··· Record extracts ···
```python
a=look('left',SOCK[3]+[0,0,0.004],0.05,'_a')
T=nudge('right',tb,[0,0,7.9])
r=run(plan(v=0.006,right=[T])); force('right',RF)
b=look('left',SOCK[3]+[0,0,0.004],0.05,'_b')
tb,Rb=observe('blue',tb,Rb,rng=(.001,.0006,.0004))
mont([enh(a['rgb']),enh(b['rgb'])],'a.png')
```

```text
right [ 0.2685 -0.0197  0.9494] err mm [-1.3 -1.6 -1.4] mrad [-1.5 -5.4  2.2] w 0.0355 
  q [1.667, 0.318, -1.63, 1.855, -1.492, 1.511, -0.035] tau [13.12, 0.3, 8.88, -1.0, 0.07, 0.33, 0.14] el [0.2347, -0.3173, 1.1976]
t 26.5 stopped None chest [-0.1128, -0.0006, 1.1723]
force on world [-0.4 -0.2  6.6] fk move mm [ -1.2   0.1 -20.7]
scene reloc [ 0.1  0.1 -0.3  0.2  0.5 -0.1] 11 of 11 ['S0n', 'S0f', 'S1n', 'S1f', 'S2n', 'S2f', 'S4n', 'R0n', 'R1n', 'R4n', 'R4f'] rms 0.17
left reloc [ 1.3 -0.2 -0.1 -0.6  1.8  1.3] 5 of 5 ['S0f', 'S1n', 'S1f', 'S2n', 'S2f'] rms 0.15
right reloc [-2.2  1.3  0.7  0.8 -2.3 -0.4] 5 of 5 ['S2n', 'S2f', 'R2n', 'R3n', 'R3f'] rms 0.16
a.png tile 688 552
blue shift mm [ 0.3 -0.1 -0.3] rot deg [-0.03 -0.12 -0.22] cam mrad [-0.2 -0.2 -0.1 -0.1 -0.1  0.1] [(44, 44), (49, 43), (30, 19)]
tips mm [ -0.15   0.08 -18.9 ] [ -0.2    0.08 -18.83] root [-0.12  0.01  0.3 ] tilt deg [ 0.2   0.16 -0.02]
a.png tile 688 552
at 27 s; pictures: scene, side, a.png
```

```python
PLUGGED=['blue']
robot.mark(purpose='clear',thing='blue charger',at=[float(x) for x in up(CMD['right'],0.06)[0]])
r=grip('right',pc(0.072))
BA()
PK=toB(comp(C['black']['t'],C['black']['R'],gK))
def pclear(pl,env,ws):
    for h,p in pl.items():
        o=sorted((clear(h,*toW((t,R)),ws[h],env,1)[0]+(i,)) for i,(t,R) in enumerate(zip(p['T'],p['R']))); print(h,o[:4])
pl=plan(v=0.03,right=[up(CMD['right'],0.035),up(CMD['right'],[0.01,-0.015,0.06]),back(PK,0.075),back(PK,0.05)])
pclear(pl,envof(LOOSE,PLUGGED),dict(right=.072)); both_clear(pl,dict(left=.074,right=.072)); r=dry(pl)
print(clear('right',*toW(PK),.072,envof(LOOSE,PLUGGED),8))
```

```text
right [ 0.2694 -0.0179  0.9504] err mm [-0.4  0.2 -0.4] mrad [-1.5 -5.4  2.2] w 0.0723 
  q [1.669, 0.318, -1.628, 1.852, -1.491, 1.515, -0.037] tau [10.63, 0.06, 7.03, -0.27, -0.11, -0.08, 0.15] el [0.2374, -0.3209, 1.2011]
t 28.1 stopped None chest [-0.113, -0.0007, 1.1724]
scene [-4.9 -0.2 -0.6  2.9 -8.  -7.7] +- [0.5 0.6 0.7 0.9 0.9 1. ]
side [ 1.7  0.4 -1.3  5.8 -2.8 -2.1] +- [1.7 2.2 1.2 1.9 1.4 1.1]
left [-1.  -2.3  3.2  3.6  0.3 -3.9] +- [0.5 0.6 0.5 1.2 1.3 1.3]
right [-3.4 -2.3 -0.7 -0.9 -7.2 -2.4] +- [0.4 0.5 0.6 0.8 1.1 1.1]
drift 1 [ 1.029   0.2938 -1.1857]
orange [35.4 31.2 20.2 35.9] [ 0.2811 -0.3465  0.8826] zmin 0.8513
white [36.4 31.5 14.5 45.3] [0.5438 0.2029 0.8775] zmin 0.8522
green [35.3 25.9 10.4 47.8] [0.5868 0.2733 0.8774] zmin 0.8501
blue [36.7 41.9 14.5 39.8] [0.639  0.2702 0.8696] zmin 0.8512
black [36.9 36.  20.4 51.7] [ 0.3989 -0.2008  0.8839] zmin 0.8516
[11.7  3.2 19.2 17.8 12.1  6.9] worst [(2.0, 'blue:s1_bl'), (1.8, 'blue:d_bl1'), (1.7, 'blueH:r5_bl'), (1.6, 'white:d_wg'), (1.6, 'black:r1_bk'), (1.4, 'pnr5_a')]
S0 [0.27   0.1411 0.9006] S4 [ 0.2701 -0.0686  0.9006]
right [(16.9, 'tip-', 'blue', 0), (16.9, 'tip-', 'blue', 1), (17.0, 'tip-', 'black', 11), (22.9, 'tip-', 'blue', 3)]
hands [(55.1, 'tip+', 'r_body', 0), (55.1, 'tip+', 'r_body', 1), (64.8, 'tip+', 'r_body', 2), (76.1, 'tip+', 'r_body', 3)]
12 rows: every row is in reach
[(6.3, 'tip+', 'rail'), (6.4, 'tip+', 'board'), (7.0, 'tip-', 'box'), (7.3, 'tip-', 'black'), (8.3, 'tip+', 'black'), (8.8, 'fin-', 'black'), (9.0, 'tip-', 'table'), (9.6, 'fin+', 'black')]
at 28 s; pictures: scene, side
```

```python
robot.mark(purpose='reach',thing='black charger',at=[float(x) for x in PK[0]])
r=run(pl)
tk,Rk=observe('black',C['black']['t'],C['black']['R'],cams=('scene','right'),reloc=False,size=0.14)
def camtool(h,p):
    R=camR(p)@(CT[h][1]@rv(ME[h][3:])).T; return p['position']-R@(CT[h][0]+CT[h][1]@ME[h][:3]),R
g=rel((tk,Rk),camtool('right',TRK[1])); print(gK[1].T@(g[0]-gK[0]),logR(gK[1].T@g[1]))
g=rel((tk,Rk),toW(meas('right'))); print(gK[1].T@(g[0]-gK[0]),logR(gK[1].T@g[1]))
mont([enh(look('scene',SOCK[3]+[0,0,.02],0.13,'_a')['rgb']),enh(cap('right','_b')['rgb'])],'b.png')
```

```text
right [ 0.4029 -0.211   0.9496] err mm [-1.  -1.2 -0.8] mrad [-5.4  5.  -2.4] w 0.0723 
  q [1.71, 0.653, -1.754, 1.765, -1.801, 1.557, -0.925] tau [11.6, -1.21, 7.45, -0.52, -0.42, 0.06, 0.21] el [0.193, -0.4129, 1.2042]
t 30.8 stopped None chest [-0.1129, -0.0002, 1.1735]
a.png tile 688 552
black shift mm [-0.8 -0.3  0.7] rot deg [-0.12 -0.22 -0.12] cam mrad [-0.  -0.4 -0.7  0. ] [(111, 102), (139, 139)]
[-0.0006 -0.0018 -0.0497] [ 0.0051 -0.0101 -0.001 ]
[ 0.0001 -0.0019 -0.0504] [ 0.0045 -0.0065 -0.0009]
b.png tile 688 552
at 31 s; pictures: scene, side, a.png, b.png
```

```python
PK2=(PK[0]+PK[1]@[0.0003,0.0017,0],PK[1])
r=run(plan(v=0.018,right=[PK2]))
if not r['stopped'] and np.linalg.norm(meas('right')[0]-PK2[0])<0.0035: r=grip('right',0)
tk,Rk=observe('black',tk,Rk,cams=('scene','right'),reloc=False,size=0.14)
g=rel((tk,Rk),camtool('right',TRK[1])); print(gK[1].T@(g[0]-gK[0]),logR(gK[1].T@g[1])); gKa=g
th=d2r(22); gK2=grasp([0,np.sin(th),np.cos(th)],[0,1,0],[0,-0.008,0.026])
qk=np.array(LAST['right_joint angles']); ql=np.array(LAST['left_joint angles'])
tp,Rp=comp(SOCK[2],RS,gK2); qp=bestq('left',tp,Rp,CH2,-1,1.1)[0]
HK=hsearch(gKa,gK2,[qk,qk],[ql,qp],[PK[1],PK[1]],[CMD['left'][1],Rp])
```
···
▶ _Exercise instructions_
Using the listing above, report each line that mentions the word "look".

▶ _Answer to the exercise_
a=look('left',SOCK[3]+[0,0,0.004],0.05,'_a')
b=look('left',SOCK[3]+[0,0,0.004],0.05,'_b')
mont([enh(look('scene',SOCK[3]+[0,0,.02],0.13,'_a')['rgb']),enh(cap('right','_b')['rgb'])],'b.png')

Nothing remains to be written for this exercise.